The agency has embarked on an important mission to detect, track, and characterize potentially hazardous asteroids that could threaten our home planet. And a part of NASA’s effort to send humans to Mars is to capture and explore an asteroid. Hidden in the various levels of “Beak Impact” are direct links to NASA information about the spacecraft and missions that will tell us more about these celestial bodies.
In a blog posted on Rovio’s website, NASA’s Lindley Johnson, Near Earth Observations programs executive, writes about the critical need to detect and better understand possible threats to our home planet!
“In addition to the work we’re already doing to track asteroid threats to Earth, NASA’s Asteroid Initiative is helping identify asteroids we could catch with a robotic spacecraft, or larger asteroids from which we could pluck a large boulder. We’ll move that asteroid mass to a stable orbit around the moon, where astronauts can get to it in the next decade. This will help us prove new techniques to go farther into space than ever before, while showing we can protect Earth from threats we identify.”
“We’re very happy to have collaborated again with NASA’s experts to celebrate the two year anniversary of Angry Birds Space by releasing a brand new update called Beak Impact. Our partnership has blended entertainment and education, which has been enjoyed by millions of people worldwide. It really has been a fun and unique way of showing just how fascinating NASA’s scientific missions are,” says Marja Konttinen, Marketing Director for Angry Birds Space at Rovio Entertainment Ltd.

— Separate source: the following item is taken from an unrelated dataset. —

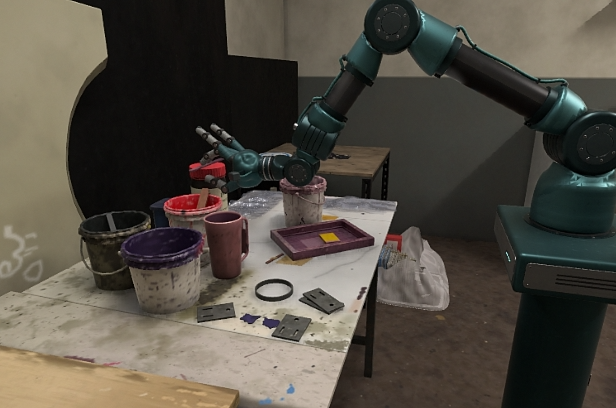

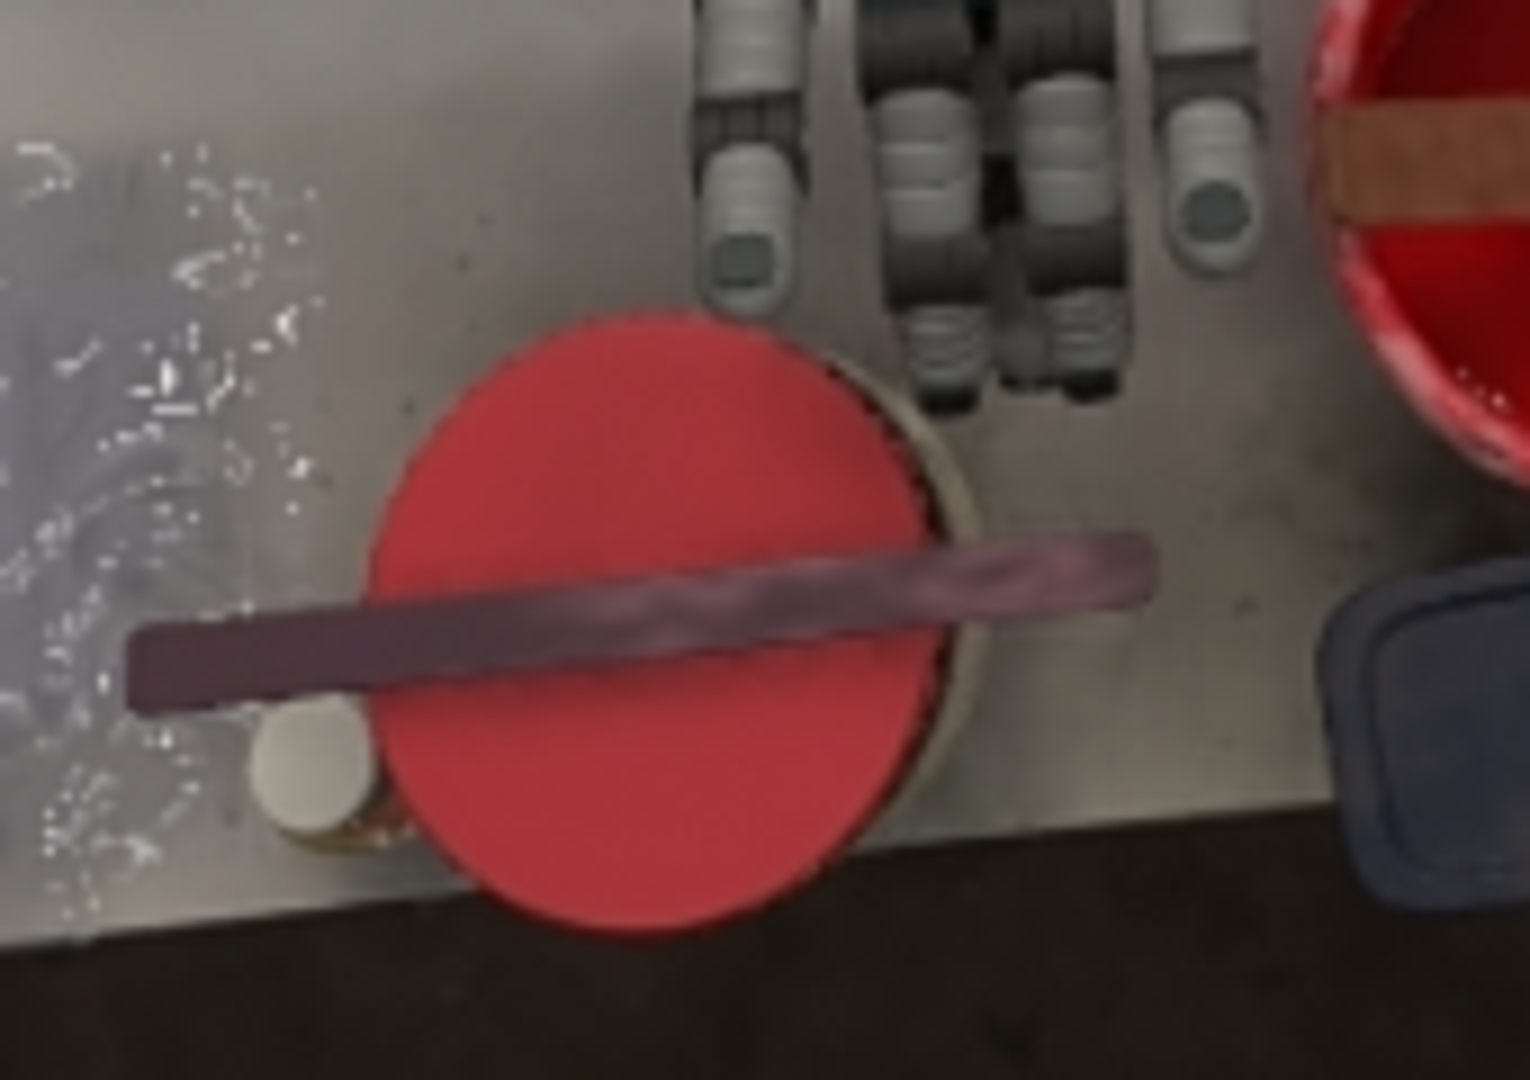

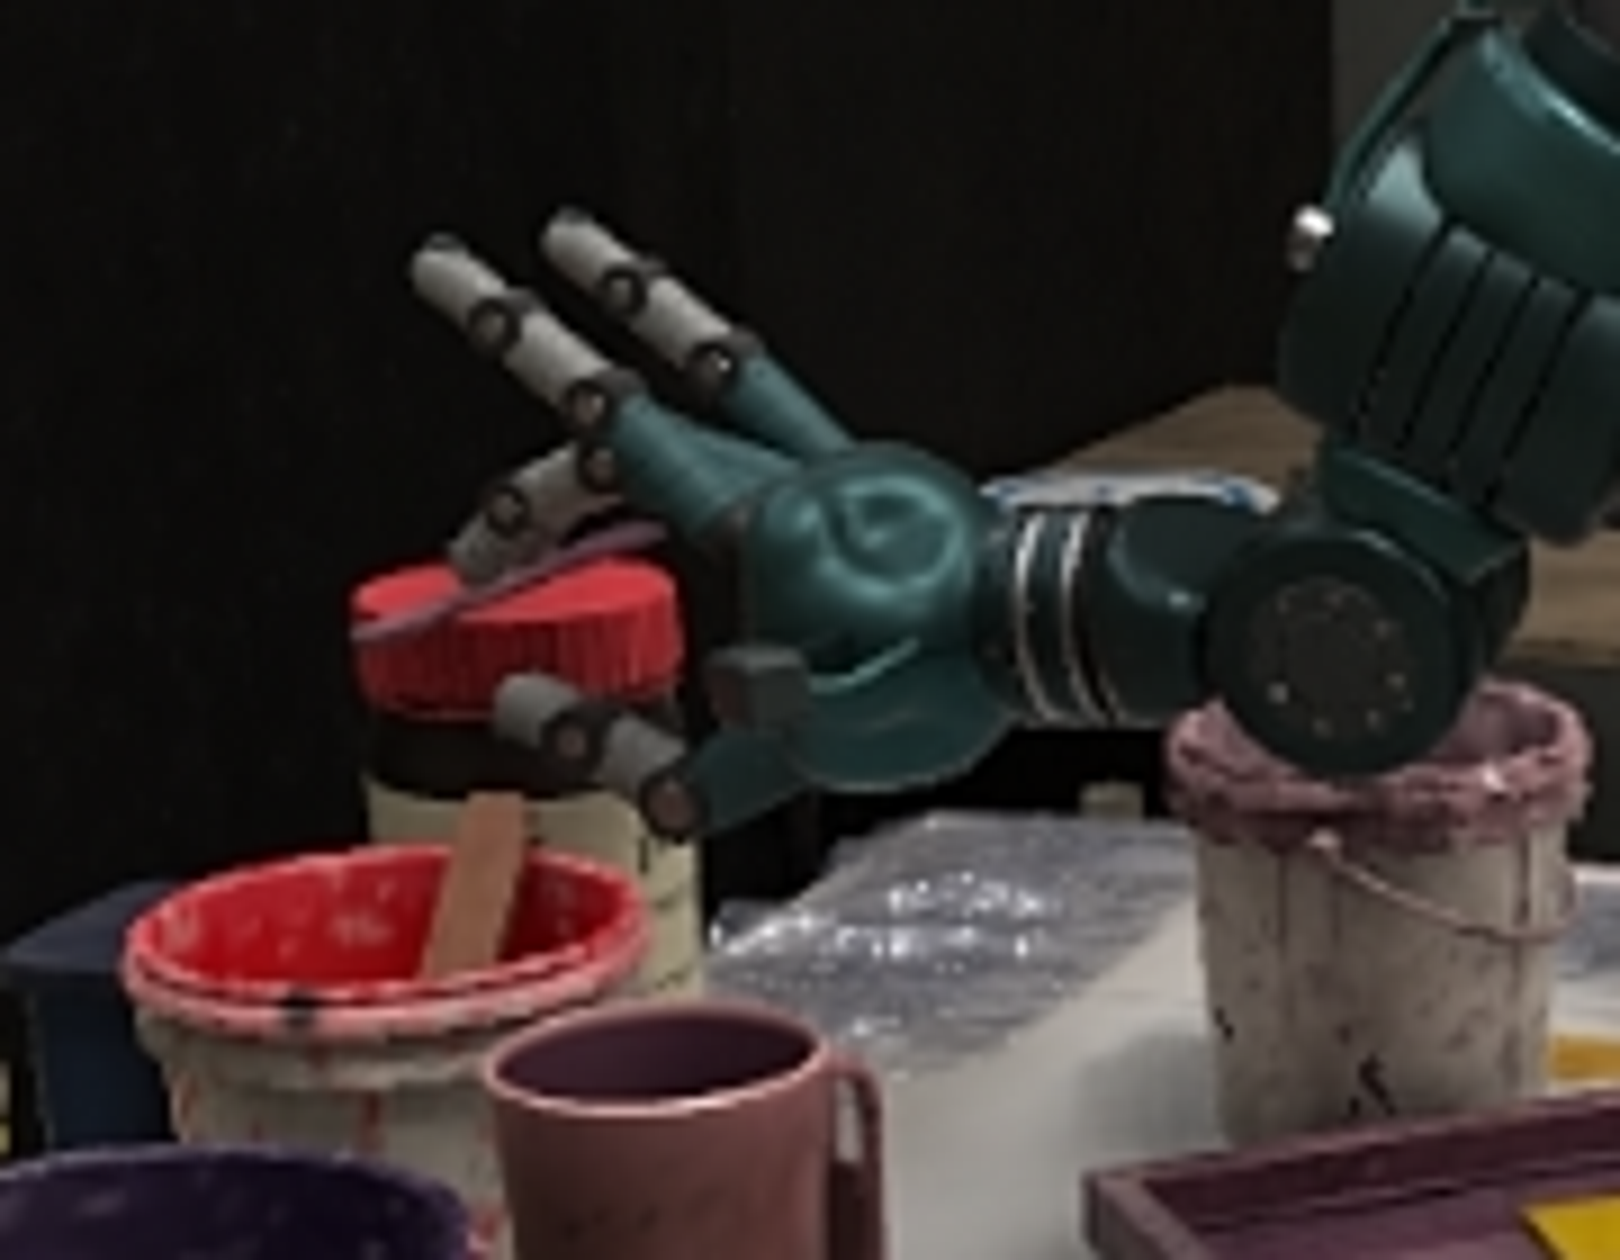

If you’ve played Angry Birds Space, then you already know about the Mighty Eagle. It’s a way to advance the game if you get stuck on any one level. A surprise in “Beak Impact” is the addition of the Mighty Buzzard! If he looks familiar, it’s because the character is based on Apollo 11 moonwalker Buzz Aldrin. “With the 45th anniversary of the Apollo 11 mission approaching, we were more than honored to give our own special tribute to legendary astronaut Buzz Aldrin. He now has his very own bird in the game,” added Konttinen.